LESIONES MÁS COMUNES EN VACACIONES

Las vacaciones representan un periodo de descanso, relajación y, en muchos casos, la oportunidad de realizar actividad física o practicar algún deporte ocasional. Paradójicamente, este cambio en la rutina —aunque positivo— incrementa el riesgo de lesiones, especialmente en personas que no están acostumbradas al ejercicio.

Desde la perspectiva de la medicina del deporte, el cuerpo responde a las cargas físicas según su nivel de adaptación. Cuando se le exige más de lo habitual sin una preparación progresiva, el riesgo de lesión aumenta considerablemente.

¿Por qué nos lesionamos más en vacaciones?

Durante las vacaciones es común pasar de un estilo de vida relativamente sedentario a realizar actividades como caminatas largas, natación, deportes recreativos o excursiones.
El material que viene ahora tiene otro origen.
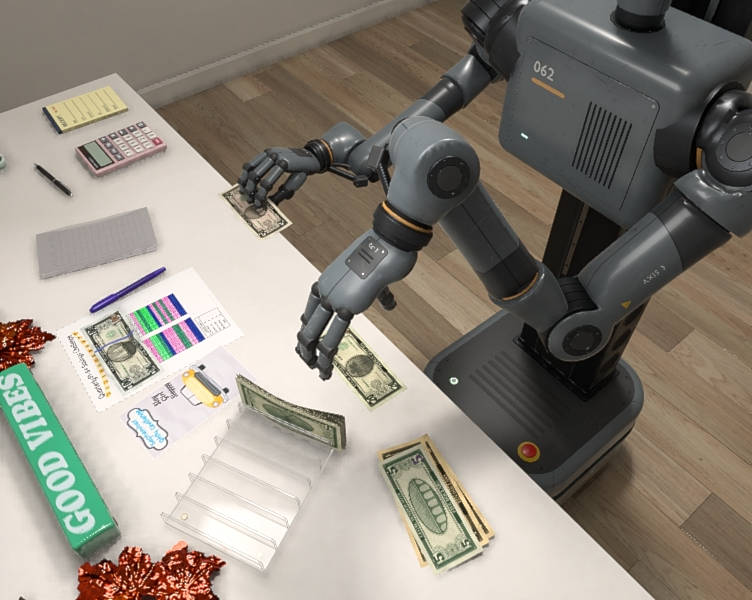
Este cambio brusco genera un fenómeno conocido como sobrecarga aguda, en el cual los tejidos musculares, tendinosos y articulares no están preparados para soportar la demanda.
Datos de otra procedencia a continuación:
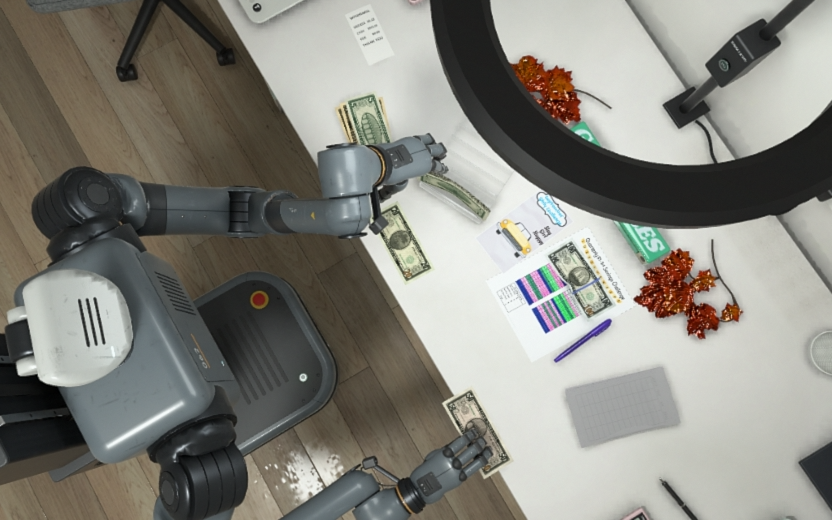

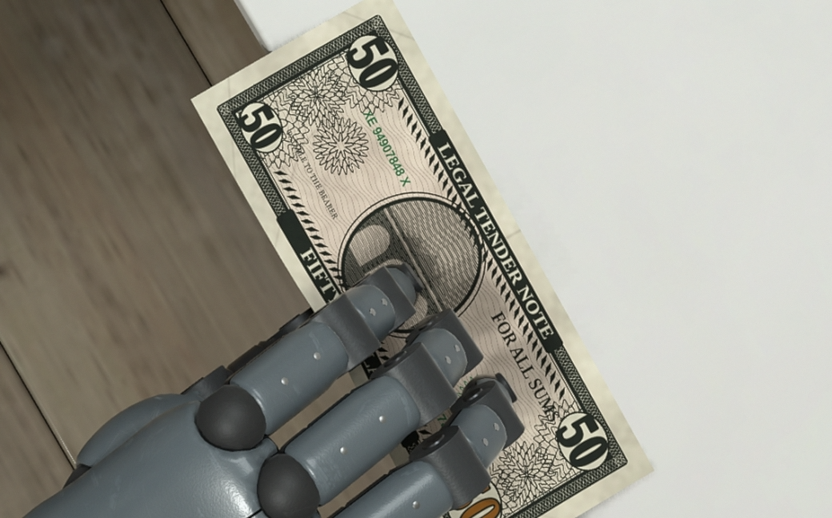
Además, factores como el cansancio acumulado, el uso de calzado inadecuado, superficies irregulares o condiciones ambientales (calor, humedad, altitud) contribuyen al riesgo.

En otros casos, la combinación de actividad física con consumo de alcohol afecta la coordinación y la respuesta neuromuscular, aumentando la probabilidad de lesiones.

Lesiones más frecuentes en vacaciones.

1. Esguinces de tobillo

Son una de las lesiones más comunes durante vacaciones. Ocurren al caminar en la playa, en calles empedradas o durante actividades como senderismo.

El mecanismo típico es una torcedura del tobillo hacia adentro (inversión), que afecta los ligamentos laterales. Los síntomas incluyen dolor, inflamación y dificultad para apoyar el pie.

Sin un manejo adecuado, un esguince puede volverse recurrente o generar inestabilidad crónica.

2. Contracturas y desgarros musculares

Las actividades realizadas a intensidades no habituales, combinadas con la falta de calentamiento y estiramiento, pueden provocar lesiones musculares.

Las contracturas representan una sobrecarga muscular, mientras que los desgarros implican una ruptura parcial o total de las fibras.

Los músculos más afectados suelen ser:

  • Pantorrilla
  • Muslo (cuádriceps e isquiotibiales)
  • Espalda baja

Estas lesiones suelen aparecer por falta de acondicionamiento, deshidratación o fatiga.

3. Tendinitis

El uso repetitivo y prolongado de ciertas articulaciones, fuera de lo habitual, puede generar inflamación de los tendones.

Las tendinitis más comunes durante vacaciones se presentan en:

  • Hombro
  • Rodilla
  • Tobillo

El dolor suele ser progresivo y empeora con la actividad.

4. Lumbalgia

Los viajes largos en automóvil o avión, cargar maletas pesadas o dormir en superficies distintas pueden provocar dolor lumbar.

La lumbalgia no siempre está relacionada con actividad deportiva, sino con posturas prolongadas o movimientos incorrectos. Puede acompañarse de rigidez o limitación funcional.

5. Enfermedad por calor

Las altas temperaturas tienen un impacto importante en el rendimiento físico y el bienestar general.

La enfermedad por calor puede provocar calambres, debilidad, desorientación, mareo e incluso requerir atención médica urgente.

Es fundamental mantenerse bien hidratado y, ante cualquier malestar, buscar un lugar fresco y con sombra. Se recomienda consumir bebidas frescas de manera constante.

Factores de riesgo más importantes

Existen elementos que aumentan la probabilidad de lesionarse durante las vacaciones:

  • Falta de condición física
  • Incremento brusco de la actividad
  • No realizar calentamiento previo
  • Uso de calzado inadecuado
  • Deshidratación
  • Falta de descanso

Escuchar al cuerpo: clave para prevenir lesiones

El dolor o cualquier síntoma de disconfort durante la actividad física o la exposición al sol es una señal de alerta. Ignorarlo puede convertir una molestia leve en una lesión mayor.

Es importante evitar la automedicación y acudir a valoración médica si el dolor es intenso, persistente o limita la función.

Un diagnóstico preciso permite establecer un plan de tratamiento adecuado, que puede incluir fisioterapia, ejercicios de rehabilitación y, en algunos casos, intervención médica especializada.

Las vacaciones no deberían ser sinónimo de lesiones. Con una adecuada preparación, conciencia corporal y medidas preventivas, es posible disfrutar de la actividad física durante estos periodos.

El cuerpo necesita adaptación, no improvisación. Entender esto es la clave para regresar de vacaciones no solo descansado, sino también sano y funcional.